3.5.2 Why Do Doctors Often Ignore Cues?
It is unclear whether doctors frequently choose, consciously or unconsciously, to ignore emotive cues, or whether such cues are genuinely not identified, possibly because the emotion is not directly expressed (Suchman et al., 1997). Reasons for ignoring cues may be due to the increased level of distress they elicit in doctors than more informational cues (Butow et al., 2002, Zimmermann et al., 2007, Kim et al., 2004), because doctors lack ability or confidence to successfully acknowledge and respond to them (Levinson et al., 2000, Zimmermann et al., 2007) or because of their timing within the consultation.

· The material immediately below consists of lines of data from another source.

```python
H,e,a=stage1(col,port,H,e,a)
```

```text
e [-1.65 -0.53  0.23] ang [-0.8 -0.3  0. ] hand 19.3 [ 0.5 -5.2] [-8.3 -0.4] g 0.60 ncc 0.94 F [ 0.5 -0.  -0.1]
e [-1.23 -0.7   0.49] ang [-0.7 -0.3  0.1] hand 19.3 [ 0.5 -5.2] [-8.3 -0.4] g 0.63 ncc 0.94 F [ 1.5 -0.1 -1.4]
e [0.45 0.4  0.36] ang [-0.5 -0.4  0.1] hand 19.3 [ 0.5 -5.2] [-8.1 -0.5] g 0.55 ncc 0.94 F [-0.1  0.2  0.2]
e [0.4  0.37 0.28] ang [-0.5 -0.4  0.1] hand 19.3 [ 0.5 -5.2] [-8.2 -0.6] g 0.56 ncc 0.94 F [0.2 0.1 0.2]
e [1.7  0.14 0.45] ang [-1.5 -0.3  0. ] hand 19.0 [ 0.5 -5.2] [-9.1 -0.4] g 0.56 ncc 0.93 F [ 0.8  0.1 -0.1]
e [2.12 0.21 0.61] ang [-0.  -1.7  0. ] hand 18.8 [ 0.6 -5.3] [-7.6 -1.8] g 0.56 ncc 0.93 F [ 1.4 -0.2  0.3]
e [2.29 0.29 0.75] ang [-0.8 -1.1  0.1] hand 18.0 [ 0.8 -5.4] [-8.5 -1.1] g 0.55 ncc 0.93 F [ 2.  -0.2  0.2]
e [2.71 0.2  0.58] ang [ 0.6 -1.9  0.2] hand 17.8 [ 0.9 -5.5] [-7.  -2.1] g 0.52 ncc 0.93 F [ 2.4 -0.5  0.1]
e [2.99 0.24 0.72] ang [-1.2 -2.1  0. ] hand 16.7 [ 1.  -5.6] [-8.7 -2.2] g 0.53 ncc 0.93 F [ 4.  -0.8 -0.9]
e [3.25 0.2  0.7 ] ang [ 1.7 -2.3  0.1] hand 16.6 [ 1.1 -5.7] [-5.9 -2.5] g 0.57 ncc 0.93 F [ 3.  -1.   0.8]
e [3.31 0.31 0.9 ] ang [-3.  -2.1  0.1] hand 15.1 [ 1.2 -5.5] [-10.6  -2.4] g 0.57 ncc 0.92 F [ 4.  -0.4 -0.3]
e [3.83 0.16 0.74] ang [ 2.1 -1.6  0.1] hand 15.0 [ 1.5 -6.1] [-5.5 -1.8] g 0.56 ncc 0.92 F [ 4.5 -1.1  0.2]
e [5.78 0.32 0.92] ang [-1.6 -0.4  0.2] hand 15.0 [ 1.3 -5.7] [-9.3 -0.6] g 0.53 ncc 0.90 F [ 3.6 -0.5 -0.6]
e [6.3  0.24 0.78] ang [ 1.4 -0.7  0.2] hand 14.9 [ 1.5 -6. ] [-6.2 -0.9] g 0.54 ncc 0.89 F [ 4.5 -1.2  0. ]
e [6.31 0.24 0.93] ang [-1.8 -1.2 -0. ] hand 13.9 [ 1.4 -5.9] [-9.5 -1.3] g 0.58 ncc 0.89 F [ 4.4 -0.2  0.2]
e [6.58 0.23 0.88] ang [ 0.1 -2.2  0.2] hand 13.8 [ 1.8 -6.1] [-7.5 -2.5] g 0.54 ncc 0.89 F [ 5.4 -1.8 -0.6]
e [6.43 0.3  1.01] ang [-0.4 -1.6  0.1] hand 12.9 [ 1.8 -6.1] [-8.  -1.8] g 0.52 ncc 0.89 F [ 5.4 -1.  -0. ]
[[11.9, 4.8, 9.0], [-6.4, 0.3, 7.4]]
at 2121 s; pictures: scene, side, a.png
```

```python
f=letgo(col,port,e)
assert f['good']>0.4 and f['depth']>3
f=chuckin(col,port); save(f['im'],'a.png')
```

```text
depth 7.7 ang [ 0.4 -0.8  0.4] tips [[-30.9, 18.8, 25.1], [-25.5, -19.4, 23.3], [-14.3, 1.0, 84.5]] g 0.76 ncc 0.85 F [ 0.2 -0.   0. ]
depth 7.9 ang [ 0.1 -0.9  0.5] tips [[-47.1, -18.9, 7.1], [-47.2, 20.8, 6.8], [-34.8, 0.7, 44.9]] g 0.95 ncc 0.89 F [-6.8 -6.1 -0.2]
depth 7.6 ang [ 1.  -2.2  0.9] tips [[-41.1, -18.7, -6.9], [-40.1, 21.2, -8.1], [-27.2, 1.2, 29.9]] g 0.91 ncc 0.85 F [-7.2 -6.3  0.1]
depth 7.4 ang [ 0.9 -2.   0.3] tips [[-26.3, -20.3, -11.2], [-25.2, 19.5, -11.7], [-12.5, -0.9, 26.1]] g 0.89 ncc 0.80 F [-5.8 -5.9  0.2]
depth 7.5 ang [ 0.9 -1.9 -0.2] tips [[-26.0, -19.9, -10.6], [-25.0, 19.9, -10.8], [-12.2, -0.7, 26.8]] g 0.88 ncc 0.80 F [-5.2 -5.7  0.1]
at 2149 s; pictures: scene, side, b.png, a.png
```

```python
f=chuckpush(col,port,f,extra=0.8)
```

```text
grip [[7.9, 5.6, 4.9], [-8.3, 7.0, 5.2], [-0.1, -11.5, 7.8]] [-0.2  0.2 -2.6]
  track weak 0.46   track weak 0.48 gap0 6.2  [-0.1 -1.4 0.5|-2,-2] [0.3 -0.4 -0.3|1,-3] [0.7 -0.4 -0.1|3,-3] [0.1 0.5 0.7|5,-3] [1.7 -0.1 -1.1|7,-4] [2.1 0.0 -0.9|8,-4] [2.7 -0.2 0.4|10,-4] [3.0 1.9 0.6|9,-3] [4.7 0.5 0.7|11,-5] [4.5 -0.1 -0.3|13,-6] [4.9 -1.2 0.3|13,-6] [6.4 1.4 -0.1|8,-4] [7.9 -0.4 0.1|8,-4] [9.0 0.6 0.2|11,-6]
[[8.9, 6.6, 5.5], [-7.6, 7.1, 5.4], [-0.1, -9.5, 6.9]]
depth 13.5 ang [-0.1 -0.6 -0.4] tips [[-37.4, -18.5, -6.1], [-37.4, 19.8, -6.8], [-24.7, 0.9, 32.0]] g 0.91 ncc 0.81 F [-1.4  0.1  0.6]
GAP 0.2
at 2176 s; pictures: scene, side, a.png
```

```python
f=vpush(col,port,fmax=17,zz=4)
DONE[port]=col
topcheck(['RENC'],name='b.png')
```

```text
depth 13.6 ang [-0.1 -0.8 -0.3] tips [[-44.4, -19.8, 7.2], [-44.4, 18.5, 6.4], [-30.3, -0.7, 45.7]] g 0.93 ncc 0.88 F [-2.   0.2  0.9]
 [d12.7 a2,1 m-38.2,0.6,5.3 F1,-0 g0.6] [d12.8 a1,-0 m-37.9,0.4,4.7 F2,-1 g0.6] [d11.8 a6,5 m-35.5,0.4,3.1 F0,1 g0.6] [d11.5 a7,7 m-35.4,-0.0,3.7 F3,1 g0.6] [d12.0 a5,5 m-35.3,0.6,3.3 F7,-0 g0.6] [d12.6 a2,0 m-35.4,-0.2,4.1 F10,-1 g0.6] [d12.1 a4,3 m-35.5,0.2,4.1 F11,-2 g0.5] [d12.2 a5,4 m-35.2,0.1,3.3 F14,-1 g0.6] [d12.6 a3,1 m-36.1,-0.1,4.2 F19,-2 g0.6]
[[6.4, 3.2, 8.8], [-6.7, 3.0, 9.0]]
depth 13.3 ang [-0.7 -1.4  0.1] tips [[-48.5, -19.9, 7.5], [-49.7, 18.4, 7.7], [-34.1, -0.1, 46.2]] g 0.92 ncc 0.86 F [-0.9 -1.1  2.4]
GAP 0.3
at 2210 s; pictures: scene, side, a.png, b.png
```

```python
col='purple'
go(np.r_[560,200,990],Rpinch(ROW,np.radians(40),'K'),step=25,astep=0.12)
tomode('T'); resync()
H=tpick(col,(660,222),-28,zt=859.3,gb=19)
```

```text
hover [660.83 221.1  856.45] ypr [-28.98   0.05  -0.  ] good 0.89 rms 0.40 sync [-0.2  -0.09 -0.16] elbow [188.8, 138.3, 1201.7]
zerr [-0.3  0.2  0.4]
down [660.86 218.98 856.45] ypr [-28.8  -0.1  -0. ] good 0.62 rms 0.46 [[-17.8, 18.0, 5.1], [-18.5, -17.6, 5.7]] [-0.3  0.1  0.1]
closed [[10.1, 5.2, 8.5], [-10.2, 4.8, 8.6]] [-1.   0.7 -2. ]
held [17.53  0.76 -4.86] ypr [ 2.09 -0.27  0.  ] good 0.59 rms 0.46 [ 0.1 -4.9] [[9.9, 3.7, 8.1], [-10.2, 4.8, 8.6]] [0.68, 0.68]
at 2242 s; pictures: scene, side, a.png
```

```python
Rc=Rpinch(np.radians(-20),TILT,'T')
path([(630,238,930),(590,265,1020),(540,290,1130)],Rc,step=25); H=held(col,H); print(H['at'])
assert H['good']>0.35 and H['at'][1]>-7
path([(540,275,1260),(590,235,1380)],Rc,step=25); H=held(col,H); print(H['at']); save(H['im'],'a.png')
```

Doctors may also wish to prioritise medical complaints (Giron et al., 1998), perhaps due to worries that responding to emotion may increase consultation length, which is a valid concern in specialties such as General Practice (Levinson et al., 2000), where consultation time is limited to between seven and twenty minutes (Deveugele et al., 2002). However, it is important to note that adequate identification of, and responding to, patients’ cues can actually shorten rather than lengthen consultation length (Levinson et al., 2000). Additionally, identifying and responding to emotion requires the doctor and patient to engage in emotive discourse, which may be challenging for doctors who employ strategies to avoid discussing psychosocial factors (Maguire and Pitceathly, 2002). As emotive cues are less frequently responded to than informational cues, it is
important to consider the role of individual characteristics influencing doctors’ PPC, including their ability to identify and respond to cues. This has been highlighted as an important research avenue (Eide et al., 2004b, Salmon et al., 2004, Epstein et al., 2007, Street et al., 2009); further understanding of influencers of PPC may improve patient care relating to psychosocial or emotional issues and impact on undergraduate and postgraduate teaching of PPC.